You are going to have to come up with houserules galore to make this work, and in general it's a bad idea. Here's some of the major points you're going to have to hit:
Damage Reduction has to be changed
Anything with DR/Magic will have to be changed, as this party can't overcome magic DR without magic weapons. If you can't overcome it, everything with it gets a LOT tougher. Ditto for DR/Good, or any other type that requires magic items or spells. Cold Iron and Silver are okay still.
Challenge Ratings will be Way Off
At low level, CRs will probably be pretty reasonable. As you go up in levels however they assume both access to magic items and to magic. For some monsters that won't be a huge deal, and you could just level adjust them.
Think about a Dragon. Any smart dragon is going to fly around above the party and simply breath weapon them to death, because a team of fighters without magic items really can't do a whole lot that's meaningful against a flying dragon. Dropping the CR by 1 or 2 won't make a lot of difference. Bows are simply not scary to dragons (particularly ones with damage reduction).

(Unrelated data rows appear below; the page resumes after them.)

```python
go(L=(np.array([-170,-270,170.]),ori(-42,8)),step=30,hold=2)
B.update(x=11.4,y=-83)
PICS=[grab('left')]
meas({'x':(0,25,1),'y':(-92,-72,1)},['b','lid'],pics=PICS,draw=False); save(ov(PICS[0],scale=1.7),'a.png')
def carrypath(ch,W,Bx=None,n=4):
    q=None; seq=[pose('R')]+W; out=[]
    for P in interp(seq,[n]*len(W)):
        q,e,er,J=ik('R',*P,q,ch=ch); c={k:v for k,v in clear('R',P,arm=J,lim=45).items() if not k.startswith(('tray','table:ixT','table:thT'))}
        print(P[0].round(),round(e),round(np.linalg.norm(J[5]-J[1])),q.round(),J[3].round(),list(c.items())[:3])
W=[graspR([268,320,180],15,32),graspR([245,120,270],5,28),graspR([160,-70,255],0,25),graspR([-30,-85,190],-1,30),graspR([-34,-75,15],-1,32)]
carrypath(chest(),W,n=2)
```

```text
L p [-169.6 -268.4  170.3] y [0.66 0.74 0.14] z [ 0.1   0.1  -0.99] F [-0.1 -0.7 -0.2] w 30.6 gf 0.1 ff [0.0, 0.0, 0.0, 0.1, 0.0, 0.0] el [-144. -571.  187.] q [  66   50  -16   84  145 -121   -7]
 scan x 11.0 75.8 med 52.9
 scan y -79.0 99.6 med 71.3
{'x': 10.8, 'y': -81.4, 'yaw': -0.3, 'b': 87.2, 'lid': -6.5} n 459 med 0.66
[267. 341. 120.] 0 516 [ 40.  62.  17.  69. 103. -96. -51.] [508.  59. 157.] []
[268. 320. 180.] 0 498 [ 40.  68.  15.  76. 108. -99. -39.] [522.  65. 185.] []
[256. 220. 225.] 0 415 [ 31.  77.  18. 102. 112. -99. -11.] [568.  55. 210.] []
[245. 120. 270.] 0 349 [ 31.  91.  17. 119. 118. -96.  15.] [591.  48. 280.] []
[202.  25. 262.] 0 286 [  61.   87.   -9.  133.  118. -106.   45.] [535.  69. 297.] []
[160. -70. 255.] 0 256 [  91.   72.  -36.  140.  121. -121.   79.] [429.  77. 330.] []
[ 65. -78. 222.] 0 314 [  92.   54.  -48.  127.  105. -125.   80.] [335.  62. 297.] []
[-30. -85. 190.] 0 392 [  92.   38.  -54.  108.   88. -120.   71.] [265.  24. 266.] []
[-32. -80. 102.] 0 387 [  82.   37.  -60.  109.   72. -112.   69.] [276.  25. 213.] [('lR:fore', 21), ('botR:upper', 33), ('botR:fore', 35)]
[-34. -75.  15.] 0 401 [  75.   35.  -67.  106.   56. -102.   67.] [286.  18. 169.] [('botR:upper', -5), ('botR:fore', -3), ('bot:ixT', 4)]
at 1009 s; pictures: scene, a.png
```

Then there's stuff like the Night Hag. More DR to change/remove. It can cast invisibility, which the party can do nothing about. It can cast Deep Slumber, and given a party of Fighters will likely all have base poor Will saves... that's a bad day.
Oh yeah, and it can turn ethereal, dream haunt, and shoot strength damaging rays. That's a bad day, though at least in Pathfinder the ray doesn't stack with itself. God forbid they come up against one of the nastier undead with high HP and a lot of magic abilities.
You see the problem here? The party has no energy damage defenses, no turn undead, no freedom of movement, and none of the other defenses that let a party survive against the more dangerous stuff.
Tweaking CRs won't matter. When you get to higher level, you're going to have to either significantly rewrite, or simply throw out large sections of the monster list as totally unusable.
What do they Spend Money On?
Oh yeah, loot. What are you going to give them? Magic items comprise most of the loot in the game, and as you noted are necessary to continue to progress stats like AC. What are you going to replace that with?
If the answer is nothing, the party is going to wind up with nothing to spend money on very quickly. So you're either going to have to bring magic armor back, or create a functionally similar equivalent that does the same thing only isn't magic... which is just semantics at that point anyway. Maybe a "super Masterwork" or something.
If you don't, then after a couple of levels there will be no items left to give out that they'll find useful.
Feats
You mentioned trying to fix the armor problem above with feats. The problem with that is that those feats will be mandatory. Anybody who doesn't take enough Dex to pick up Dodge will be in a world of hurt later if Dodge is one of the only scaling ways to boost your AC later in the game.
So if you do make some feats have scaling armor bonuses, people will have to take them. That's going to make every character pretty much identical in feat selection, because they have no choice if they want to get more AC and thus survive.
How do they Recover After Combat?
You noted this problem already. The normal rules for this will be unworkable fairly quickly, unless you want to just do one fight a week. The simplest houserule is to allow Heal to fully recover HP after a couple hours out of combat.
Don't Do This
I could go on, because there's more problems than the ones I listed. But really... don't do this. You're trying to use the system opposite the way it was designed to be used, and the system doesn't like it. Magic items are so baked in that you can't remove them. At best, you'd have to replace them with non-magic equivalents, at which point you're not actually accomplishing a whole lot. The entire game is balanced around these things existing.
If you don't replace the magic items with functional equivalents, you'll have to throw out a huge pile of monsters because the party simply can't fight them. You'll have to rework mechanics, alter rules, figure out what in the world to give out for loot past level 3, and effectively be making so many changes that you're now playing your own system and not Pathfinder.
Alternative - Low Magic Game
What you could do is a low magic game. That is, nobody is allowed to play full spellcasters (Wizard, Cleric, Druid, etc, but Paladins and Rangers are in), and magic items are rarer or harder to create than usual (we had around 50% normal wealth for our level). In that case the party has less access to spells and magic items, but can still get them. If you do that, you can get by using monsters with lower CRs, and the list of stuff you just can't use is much, much smaller. The party still has items to buy and loot to find, and when +2 flaming magic swords are rare, finding one is a big deal.
I've played in a game like that, and it can work fairly well. The DM has to be on the ball about monster selection and encounter design of course, and the party has to choose how to spend their more limited magic item wealth very carefully. But the game still works, and it gets the feel you're looking for.
If you really, really want a no-magic game, I can't recommend strongly enough that you pick a different system. One designed for that, and there's lots of them. That would be another question, with the system recommendation tag.